Ημερομηνία Κυριακή, 23 Νοέ 2003 @ 00:00
Θέμα/Κατηγορία Νέα και Περίεργα

Αποστολέας LavantiS

The fastest time to complete the 235 m (771 ft) obstacle course of the World Wife-Carrying Championships, held annually in Sonkajärvi, Finland, is 55.5 seconds by Margo Uusorg and Birgit Ulricht (pictured) of Läänernaa, Estonia, on July 1, 2000.

This record is likely to be unbroken, as Birgit weighed only 34 kg – in the 2002 Championships, a minimum weight for the "wives" of 49 kg was established, and competitors must carry sandbags if necessary to make up the difference. However, a "classic" category was also introduced, in which the women must be carried by piggyback and be married to the carrier.

When men start manhandling their wives like sacks of coal, it's usually a sign of marital difficulties, unless, of course, you're in Finland during the summer. Once a year, the Finnish town of Sonkajarvi hosts the International Wife-Carrying Championships, in which the paired-up participants from around the world compete to win the wife's weight in beer!
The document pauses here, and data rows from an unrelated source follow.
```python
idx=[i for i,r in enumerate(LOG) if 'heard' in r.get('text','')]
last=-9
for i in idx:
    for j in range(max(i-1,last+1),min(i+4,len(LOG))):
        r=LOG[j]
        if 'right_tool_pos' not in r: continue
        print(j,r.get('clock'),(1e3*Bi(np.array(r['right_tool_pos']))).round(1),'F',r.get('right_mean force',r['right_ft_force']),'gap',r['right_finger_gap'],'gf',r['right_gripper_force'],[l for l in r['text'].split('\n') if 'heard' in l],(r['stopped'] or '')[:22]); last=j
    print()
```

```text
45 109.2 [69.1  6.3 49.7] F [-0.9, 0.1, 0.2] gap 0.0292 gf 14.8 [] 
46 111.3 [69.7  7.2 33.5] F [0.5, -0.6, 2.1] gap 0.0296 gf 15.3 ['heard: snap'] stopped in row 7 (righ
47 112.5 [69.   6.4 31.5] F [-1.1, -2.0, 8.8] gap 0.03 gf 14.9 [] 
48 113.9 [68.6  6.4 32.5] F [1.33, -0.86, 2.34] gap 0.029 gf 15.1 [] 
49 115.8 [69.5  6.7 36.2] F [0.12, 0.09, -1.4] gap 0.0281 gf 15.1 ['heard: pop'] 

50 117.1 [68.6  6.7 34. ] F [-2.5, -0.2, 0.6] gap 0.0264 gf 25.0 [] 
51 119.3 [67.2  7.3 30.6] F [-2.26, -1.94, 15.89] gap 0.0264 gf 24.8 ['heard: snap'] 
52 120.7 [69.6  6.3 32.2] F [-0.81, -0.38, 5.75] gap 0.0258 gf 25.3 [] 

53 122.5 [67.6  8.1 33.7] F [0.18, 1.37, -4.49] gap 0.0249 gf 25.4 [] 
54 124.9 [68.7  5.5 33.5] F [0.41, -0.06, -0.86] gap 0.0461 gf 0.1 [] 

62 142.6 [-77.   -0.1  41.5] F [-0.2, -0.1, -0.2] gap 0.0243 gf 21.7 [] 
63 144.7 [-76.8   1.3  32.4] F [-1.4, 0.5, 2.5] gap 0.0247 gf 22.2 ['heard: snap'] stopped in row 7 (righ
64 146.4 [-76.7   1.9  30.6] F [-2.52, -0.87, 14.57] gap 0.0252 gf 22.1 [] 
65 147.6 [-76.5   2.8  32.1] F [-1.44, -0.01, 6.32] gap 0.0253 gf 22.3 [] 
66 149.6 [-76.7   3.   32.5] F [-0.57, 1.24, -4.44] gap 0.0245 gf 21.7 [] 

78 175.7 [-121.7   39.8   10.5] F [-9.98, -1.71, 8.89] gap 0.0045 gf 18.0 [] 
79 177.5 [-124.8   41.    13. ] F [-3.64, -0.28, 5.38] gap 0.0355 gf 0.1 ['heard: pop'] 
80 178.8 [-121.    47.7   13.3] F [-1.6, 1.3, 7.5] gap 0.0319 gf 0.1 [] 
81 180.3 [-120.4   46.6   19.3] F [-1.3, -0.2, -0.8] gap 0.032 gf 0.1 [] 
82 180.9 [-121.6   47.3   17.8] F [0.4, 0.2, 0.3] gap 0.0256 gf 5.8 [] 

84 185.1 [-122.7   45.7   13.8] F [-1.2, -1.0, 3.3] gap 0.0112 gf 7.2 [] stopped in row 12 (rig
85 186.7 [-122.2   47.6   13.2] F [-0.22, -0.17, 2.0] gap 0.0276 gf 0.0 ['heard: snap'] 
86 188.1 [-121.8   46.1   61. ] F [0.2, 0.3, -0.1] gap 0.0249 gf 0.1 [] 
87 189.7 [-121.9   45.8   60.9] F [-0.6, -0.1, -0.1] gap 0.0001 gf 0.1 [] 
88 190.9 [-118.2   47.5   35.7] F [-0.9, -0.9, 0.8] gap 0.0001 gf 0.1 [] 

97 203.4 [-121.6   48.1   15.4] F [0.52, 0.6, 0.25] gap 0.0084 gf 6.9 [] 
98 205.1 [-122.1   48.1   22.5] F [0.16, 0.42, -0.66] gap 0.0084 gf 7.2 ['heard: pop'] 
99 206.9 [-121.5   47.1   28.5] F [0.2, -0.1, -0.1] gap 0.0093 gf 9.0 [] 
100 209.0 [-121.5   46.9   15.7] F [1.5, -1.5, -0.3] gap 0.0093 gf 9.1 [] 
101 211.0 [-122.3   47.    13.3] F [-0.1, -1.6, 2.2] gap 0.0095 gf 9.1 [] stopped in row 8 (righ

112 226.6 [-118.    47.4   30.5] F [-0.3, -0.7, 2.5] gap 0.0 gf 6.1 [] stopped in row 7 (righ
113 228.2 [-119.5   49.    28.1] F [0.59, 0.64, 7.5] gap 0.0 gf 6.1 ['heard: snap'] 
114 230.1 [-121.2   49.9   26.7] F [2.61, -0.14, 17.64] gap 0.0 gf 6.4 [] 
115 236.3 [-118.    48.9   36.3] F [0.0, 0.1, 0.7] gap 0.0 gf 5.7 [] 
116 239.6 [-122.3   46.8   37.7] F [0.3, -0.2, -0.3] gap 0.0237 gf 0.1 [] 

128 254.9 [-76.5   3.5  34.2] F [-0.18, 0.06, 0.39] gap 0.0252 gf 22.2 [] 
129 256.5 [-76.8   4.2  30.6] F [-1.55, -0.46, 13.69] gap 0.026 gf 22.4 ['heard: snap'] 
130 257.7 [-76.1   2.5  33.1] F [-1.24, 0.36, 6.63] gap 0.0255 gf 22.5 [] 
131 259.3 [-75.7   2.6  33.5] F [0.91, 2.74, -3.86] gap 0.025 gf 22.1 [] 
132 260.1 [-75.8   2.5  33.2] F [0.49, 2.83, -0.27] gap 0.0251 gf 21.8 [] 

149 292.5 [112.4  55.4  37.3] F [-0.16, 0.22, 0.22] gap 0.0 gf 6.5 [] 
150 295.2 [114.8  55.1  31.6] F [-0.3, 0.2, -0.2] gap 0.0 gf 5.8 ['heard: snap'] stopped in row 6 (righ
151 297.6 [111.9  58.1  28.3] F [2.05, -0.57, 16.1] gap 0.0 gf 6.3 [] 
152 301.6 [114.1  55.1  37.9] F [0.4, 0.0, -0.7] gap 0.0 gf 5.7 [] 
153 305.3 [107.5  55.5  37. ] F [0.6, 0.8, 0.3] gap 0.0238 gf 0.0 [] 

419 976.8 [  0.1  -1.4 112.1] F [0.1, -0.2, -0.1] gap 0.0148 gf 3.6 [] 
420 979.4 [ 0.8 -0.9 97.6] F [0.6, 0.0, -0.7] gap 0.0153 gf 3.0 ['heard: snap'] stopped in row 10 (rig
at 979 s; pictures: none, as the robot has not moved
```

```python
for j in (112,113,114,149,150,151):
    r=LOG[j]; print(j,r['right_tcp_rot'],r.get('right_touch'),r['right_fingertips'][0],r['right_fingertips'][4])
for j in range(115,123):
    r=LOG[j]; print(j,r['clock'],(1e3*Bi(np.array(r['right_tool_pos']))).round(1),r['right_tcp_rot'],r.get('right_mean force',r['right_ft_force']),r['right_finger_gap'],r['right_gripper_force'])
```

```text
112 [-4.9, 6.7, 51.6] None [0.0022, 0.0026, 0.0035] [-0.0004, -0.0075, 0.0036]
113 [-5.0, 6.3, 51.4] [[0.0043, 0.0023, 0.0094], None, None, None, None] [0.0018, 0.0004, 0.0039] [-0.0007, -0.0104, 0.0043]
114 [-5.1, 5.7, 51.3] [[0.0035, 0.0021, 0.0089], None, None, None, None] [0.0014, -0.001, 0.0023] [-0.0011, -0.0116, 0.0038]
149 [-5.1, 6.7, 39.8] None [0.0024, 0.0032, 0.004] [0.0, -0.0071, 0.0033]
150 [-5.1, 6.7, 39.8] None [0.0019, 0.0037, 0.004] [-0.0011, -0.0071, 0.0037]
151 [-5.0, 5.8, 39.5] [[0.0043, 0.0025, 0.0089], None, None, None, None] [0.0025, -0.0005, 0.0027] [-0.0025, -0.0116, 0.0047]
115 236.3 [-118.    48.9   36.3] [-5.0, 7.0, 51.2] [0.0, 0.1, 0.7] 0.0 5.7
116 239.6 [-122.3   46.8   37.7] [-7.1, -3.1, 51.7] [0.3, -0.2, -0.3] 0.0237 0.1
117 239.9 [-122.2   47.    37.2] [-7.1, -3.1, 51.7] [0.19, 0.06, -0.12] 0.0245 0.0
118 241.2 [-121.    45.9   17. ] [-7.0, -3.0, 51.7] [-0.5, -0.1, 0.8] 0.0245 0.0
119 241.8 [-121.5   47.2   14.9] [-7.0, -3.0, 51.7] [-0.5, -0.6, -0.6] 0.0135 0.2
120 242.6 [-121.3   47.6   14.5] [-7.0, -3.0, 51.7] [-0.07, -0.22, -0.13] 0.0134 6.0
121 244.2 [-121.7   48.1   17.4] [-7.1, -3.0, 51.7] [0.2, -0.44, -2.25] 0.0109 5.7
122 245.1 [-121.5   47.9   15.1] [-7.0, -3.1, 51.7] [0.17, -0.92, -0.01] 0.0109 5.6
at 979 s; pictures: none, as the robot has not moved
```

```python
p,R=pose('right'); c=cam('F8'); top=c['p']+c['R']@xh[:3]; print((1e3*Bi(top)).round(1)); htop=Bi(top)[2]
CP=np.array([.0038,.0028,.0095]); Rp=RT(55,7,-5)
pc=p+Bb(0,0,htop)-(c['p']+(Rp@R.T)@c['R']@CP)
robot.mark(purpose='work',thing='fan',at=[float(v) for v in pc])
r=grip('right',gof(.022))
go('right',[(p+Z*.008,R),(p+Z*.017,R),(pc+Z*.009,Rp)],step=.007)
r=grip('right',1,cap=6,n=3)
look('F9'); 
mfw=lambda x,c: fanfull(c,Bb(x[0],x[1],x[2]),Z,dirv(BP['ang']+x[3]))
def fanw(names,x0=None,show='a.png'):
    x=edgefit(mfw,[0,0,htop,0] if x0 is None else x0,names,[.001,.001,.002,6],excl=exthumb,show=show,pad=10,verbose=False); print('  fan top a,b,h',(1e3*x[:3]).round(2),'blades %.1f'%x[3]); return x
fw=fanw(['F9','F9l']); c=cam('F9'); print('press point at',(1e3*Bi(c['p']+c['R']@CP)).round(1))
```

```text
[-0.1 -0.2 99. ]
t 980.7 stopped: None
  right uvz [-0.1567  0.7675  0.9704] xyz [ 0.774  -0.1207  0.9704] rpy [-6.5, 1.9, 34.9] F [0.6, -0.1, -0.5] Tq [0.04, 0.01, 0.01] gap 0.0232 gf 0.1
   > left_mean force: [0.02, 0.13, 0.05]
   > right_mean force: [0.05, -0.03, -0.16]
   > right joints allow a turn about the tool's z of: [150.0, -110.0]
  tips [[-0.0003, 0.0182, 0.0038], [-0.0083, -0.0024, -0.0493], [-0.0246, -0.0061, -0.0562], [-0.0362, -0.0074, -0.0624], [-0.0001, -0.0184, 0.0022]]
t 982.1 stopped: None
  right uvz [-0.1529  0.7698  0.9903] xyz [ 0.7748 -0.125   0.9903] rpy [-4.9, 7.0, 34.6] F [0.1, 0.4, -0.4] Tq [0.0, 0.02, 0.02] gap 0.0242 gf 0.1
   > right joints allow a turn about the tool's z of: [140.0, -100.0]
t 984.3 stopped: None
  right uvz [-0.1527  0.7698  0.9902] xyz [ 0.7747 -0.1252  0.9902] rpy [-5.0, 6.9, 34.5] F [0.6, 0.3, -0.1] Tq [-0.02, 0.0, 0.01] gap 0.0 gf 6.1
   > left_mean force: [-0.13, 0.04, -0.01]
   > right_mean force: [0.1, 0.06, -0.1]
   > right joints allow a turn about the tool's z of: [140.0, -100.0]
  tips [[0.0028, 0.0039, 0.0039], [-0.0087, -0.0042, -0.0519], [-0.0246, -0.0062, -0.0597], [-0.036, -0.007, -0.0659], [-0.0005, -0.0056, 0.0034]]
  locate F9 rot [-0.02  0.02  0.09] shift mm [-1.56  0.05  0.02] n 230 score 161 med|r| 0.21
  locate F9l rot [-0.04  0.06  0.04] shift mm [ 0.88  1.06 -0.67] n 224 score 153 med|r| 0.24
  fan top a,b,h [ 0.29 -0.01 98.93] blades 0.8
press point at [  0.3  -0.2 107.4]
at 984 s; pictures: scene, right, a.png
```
When the Estonians entered the world of wife carrying, they engineered their own eccentric style. Instead of the conventional piggyback, the Baltic wife-bearers sling their spouses upside down over their shoulders, the women's legs dangling over their husbands' chests. This allows the man's arms to move more freely.

Marriage can be a rocky road, so it's fitting that the wife-carrying course is littered with obstacles. The contesting couples have to run through a neck-high pool of water, clear log hurdles, and career around a hairpin bend. Couples are fined a 15-second time penalty if the husband drops his wife.

"It's so politically incorrect it's funny," laughs Deborah Downs, a competitor in US wife-carrying events. Certainly, the tradition stretches way back before the dawn of feminism.
In Finland, they say wife carrying first originated when men would raid rival towns and cart away the womenfolk. Others say it began with Ronkainen, a local 19th-century robber who would test out potential partners in crime by getting them to lug sacks of grain.